Scheme of the USIO and MAg NPs hydrocolloids microstructure transformation under the action of magnetic field and increased temperature.

Applied physiological temperature affected differently NPs diluted dispersions and hydrocolloids. In diluted dispersions the dispersibility of NPs was generally improved that may be explained in terms of enhancement of repulsive interparticle interactions and chaperone-like activity of BSA molecules (for NPs dispersions in BSA). While the hydrocolloids underwent changes in microstructure: its elements became rough and, instead of regular geometric shapes, roundish shapes appeared (see Fig. 9). Besides microstructure, the physiological temperature affected also conductivity of hydrocolloids.

Improved phototoxic properties of USIO and MAg NPs under the action of magnetic field are attributed to (i) reorganization of the microstructure under the action of magnetic field and (ii) generation of ROS (OH radicals). Reorganization of the microstructure probably induced surface electron transfer between NPs improving generation of ROS and surface plasmon resonance effect. This result is in agreement with previous findings in which aggregation of NPs has been shown to impact the fluorescence emittance; aggregated metallic NPs displayed significantly enhanced photoluminescence compared to not aggregated ones51,52. For future medical application, MAg NPs may be also excited by longer wavelengths (780 nm, two-photon) that will allow the light to penetrate deeper and treat larger tissue areas.
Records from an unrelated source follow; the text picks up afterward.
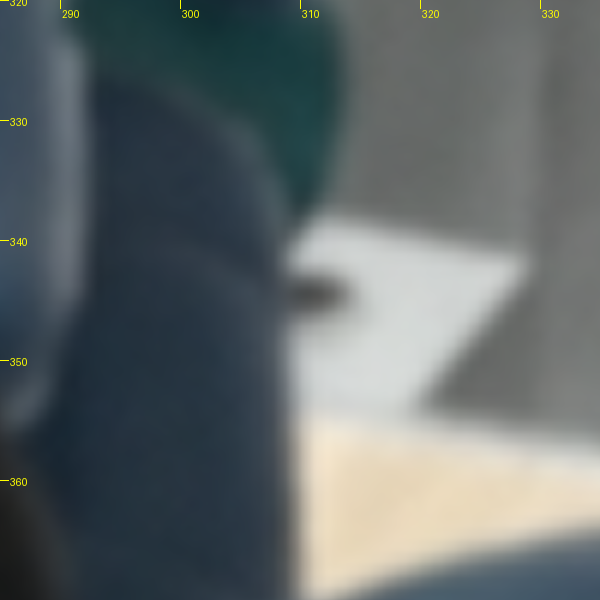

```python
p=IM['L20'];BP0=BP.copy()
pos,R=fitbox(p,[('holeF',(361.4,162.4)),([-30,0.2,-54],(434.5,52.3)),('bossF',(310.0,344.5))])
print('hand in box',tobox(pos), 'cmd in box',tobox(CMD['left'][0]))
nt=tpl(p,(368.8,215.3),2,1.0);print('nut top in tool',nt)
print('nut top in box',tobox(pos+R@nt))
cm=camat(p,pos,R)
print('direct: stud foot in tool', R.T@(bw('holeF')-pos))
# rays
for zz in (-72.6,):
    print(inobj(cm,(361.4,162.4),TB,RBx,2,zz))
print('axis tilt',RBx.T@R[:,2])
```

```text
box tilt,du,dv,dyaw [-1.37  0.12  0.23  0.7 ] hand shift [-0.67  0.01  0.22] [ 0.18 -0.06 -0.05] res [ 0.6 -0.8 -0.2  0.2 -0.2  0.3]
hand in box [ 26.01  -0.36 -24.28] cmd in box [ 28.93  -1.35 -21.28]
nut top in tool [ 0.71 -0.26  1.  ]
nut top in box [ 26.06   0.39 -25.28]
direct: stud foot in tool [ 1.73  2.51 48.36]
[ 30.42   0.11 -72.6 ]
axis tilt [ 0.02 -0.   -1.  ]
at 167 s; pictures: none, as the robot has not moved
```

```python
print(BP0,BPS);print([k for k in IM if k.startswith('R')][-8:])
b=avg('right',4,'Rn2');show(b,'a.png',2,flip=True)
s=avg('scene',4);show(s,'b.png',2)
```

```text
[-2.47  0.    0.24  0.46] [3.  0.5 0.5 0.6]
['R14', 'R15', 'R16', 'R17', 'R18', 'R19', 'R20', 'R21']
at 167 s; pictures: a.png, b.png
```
The observed changes in hydrocolloids microstructure of USIO and MAg NPs under the action of aforementioned factors showed that microstructure is of great significance for future NPs application due to the its impact on NPs properties. This ability makes them a promising candidate for preparation of scaffolds, films and gels with unique properties for technical and biomedical application.

Methods

The synthesis of MAg NPs were performed via co-precipitation technique described in22. Ginger route extract was used as a capping agent. The synthesis of solely silver (Ag) NPs and ultrasmall iron oxide (USIO) NPs were performed using the above mentioned procedure but without the addition of iron salts and silver nitrate, respectively. USIO and MAg NPs were found to form stable water dispersions. At high concentrations, the hydrocolloids turned into thixotropic hydrogel in time (see Supplementary Fig. S11). Throughout the article, the samples were investigated in different states: as a powder (for XRD, SEM EDS, FTIR, fluorescence emittance), as a dispersion (with low concentrations, ~1 mg/ml) (for UV-Vis, Zeta-sizer, DLS, etc.) and as a hydrocolloid (68 ± 2 mg/ml) (for fluorescence emittance, cryo-SEM, etc.). For optical microscopies measurements, the NPs water dispersions (optical density (OD) ≤1) were used. For detailed description of methods used, see Supplementary Information.